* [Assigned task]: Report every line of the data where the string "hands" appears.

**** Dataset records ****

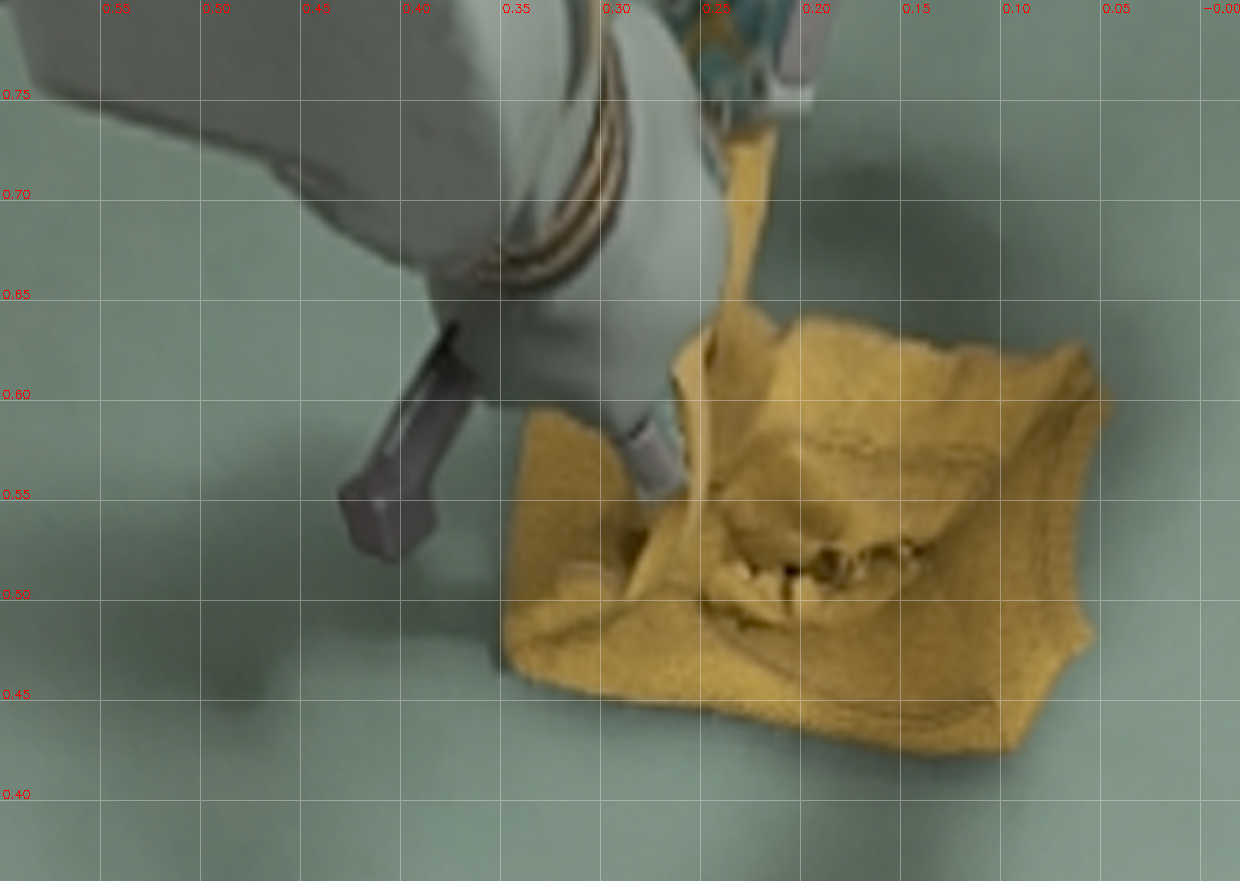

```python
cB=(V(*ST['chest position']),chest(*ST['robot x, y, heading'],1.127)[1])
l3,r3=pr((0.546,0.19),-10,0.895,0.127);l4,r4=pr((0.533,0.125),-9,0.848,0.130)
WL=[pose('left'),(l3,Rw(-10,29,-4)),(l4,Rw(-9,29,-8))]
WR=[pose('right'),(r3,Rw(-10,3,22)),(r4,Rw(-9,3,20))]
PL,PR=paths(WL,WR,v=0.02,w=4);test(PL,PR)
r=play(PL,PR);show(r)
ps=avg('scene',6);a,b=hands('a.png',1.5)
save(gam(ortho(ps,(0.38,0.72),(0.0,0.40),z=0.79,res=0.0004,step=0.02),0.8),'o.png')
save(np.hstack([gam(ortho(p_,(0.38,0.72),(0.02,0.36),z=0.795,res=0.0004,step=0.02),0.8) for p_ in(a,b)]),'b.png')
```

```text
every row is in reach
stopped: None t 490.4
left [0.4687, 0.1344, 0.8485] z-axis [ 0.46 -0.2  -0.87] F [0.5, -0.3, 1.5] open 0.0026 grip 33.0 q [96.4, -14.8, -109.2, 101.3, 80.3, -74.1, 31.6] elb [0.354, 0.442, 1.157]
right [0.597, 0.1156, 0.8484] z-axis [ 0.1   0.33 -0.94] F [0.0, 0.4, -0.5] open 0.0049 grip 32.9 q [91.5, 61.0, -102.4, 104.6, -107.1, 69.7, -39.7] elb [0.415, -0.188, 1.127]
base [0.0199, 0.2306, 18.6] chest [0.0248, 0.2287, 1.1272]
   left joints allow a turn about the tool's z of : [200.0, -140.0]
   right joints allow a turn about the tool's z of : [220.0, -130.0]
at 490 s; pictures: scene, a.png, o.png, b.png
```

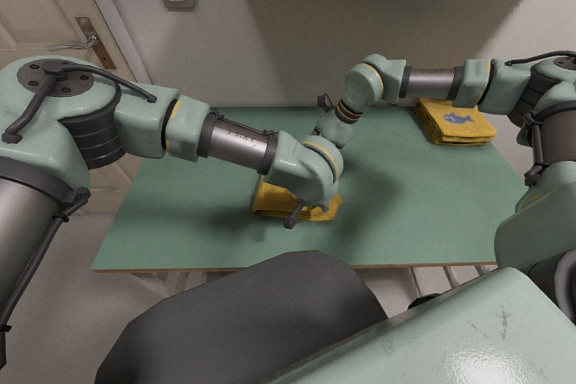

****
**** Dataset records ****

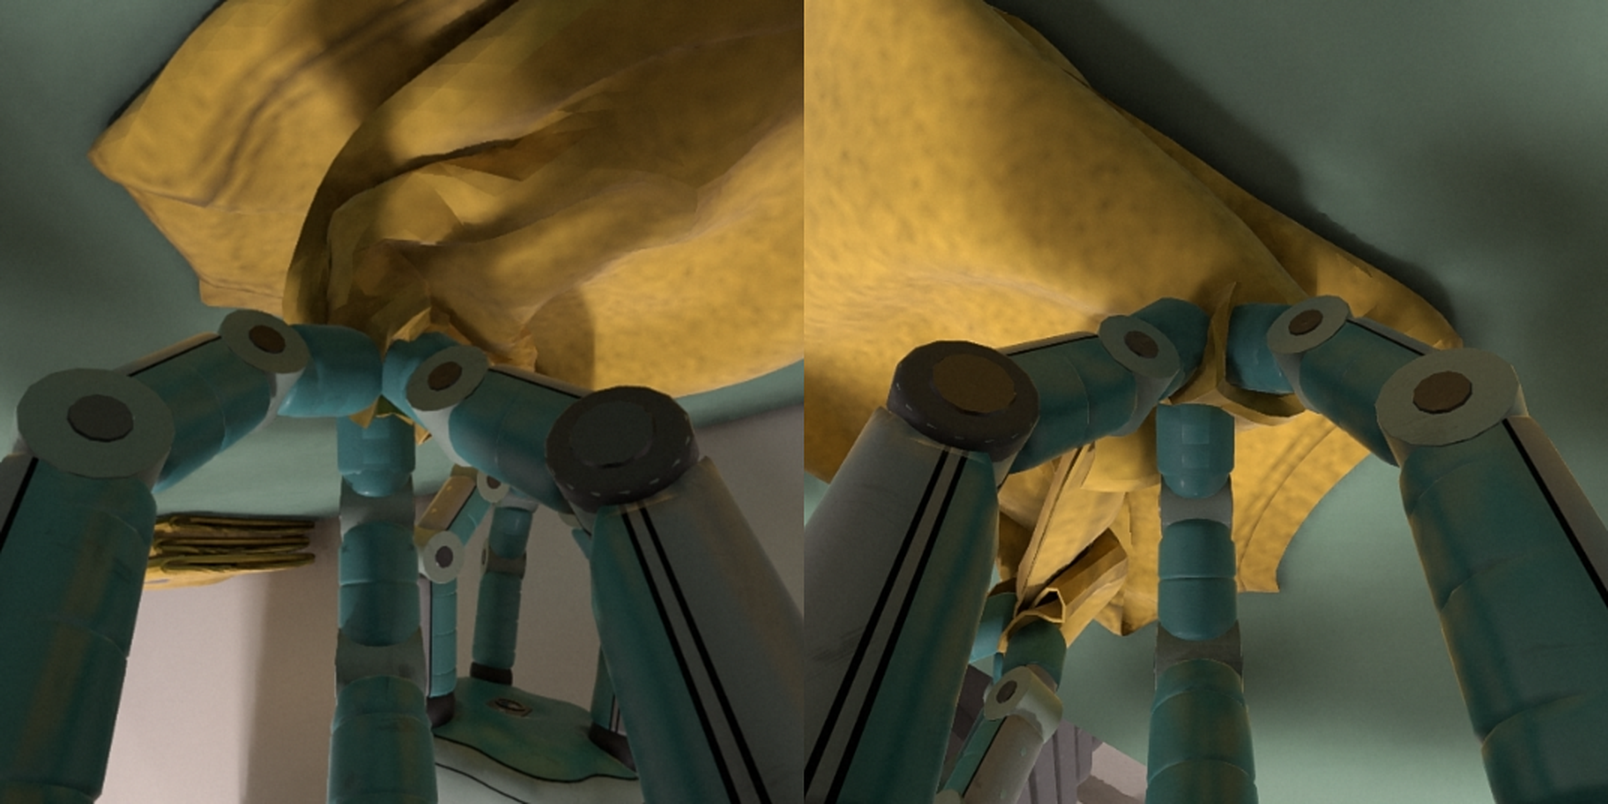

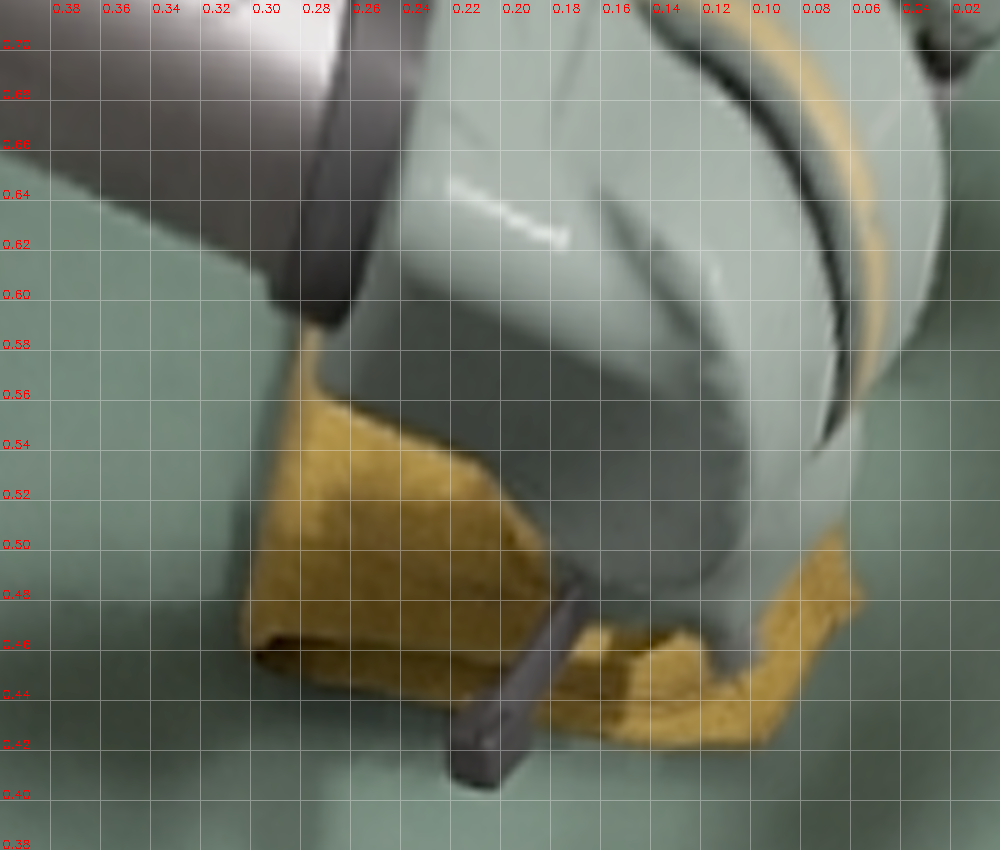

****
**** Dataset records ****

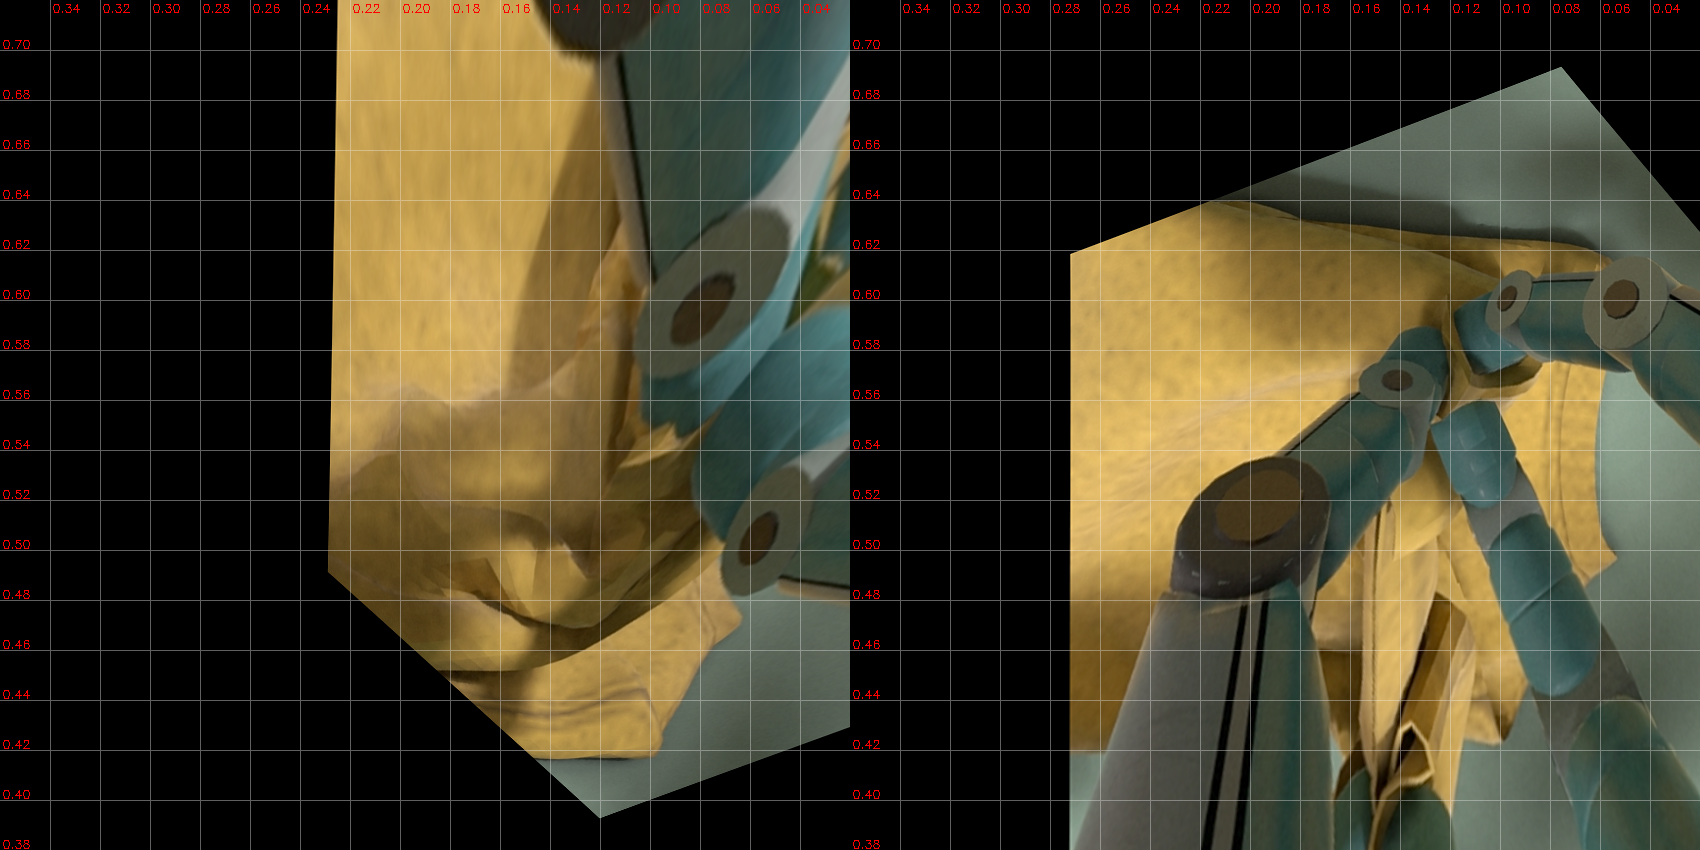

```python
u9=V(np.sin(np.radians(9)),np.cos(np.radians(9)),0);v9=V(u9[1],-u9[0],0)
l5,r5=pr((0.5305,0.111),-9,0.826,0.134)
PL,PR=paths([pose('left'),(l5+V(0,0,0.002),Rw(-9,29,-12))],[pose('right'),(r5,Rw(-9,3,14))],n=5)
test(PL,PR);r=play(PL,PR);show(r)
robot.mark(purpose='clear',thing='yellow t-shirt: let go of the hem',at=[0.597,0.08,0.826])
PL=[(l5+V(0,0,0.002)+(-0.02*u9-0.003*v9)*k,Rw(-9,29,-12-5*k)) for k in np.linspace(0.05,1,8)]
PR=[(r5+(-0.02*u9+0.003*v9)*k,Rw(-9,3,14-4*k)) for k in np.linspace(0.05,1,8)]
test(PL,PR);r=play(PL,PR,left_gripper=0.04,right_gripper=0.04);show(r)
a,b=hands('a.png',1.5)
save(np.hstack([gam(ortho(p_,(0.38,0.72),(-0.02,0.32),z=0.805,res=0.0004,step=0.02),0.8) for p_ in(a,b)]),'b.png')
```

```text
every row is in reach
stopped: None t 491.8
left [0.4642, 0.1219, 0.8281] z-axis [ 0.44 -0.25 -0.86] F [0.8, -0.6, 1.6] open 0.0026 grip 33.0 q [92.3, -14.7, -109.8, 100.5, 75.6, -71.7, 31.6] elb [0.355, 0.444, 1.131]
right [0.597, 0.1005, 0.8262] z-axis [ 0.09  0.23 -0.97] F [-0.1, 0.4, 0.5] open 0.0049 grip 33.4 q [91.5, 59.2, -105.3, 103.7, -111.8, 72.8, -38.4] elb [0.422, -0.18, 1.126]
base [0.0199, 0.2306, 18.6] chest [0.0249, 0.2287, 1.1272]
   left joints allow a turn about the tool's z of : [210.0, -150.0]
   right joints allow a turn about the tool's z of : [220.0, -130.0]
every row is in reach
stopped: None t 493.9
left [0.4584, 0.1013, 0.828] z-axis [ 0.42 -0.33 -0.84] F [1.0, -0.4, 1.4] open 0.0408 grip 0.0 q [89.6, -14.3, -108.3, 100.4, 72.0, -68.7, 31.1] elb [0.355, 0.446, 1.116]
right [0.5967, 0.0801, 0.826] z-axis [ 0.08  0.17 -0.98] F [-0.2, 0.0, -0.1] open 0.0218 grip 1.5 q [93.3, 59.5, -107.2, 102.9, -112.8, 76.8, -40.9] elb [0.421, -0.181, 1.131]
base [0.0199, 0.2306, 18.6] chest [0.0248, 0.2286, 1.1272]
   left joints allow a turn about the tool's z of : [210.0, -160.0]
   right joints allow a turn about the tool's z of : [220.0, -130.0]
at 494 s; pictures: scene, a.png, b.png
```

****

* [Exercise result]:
ps=avg('scene',6);a,b=hands('a.png',1.5)
a,b=hands('a.png',1.5)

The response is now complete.